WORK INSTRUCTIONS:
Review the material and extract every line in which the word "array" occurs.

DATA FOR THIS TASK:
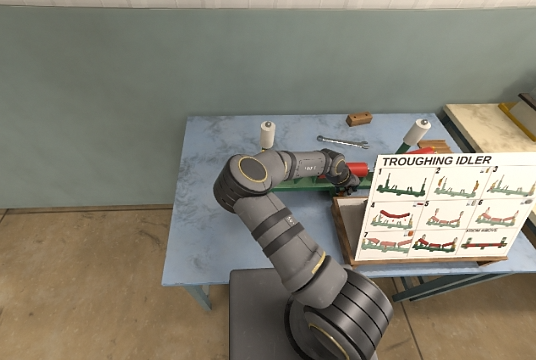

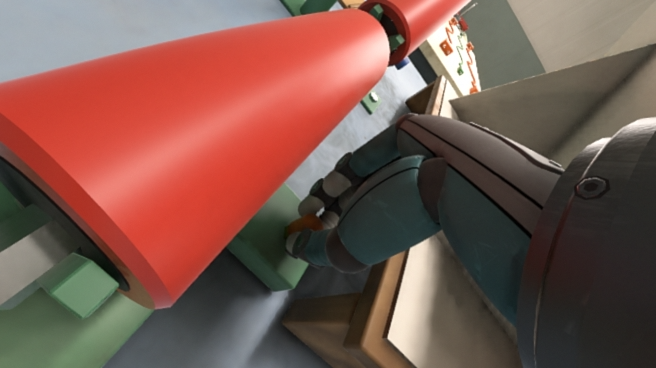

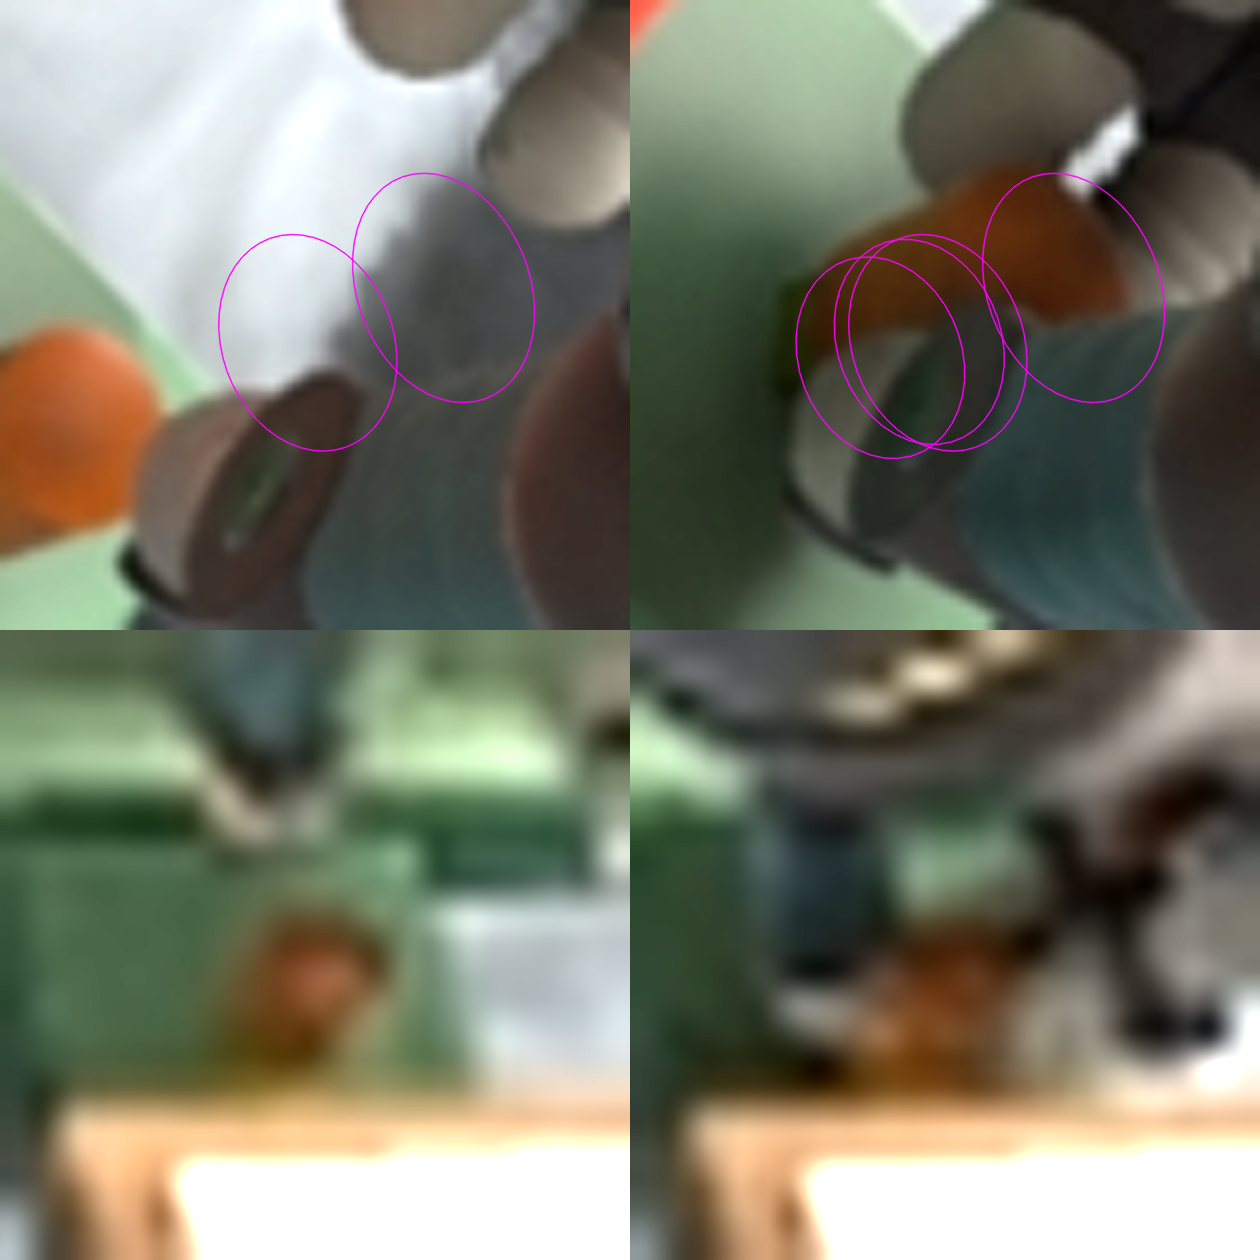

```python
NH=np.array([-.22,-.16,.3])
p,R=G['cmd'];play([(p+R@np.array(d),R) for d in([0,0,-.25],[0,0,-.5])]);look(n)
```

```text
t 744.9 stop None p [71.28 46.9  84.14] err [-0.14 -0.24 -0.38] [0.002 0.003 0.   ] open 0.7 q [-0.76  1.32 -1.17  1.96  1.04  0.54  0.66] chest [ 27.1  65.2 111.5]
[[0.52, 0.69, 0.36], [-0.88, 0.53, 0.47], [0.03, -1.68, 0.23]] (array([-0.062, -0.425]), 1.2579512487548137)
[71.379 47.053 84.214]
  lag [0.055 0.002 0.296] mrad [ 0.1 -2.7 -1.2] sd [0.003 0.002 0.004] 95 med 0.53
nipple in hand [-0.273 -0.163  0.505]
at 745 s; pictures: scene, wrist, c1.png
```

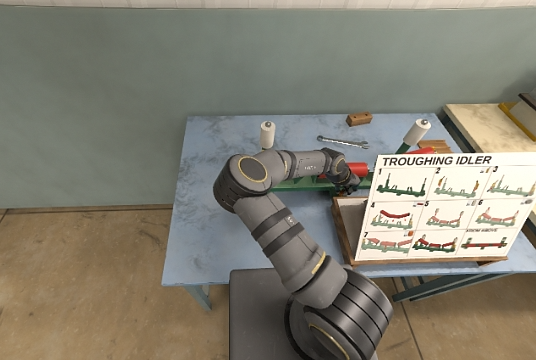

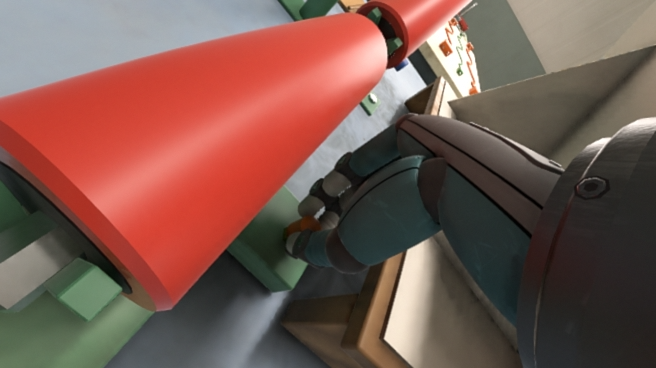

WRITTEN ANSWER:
NH=np.array([-.22,-.16,.3])
p,R=G['cmd'];play([(p+R@np.array(d),R) for d in([0,0,-.25],[0,0,-.5])]);look(n)
[[0.52, 0.69, 0.36], [-0.88, 0.53, 0.47], [0.03, -1.68, 0.23]] (array([-0.062, -0.425]), 1.2579512487548137)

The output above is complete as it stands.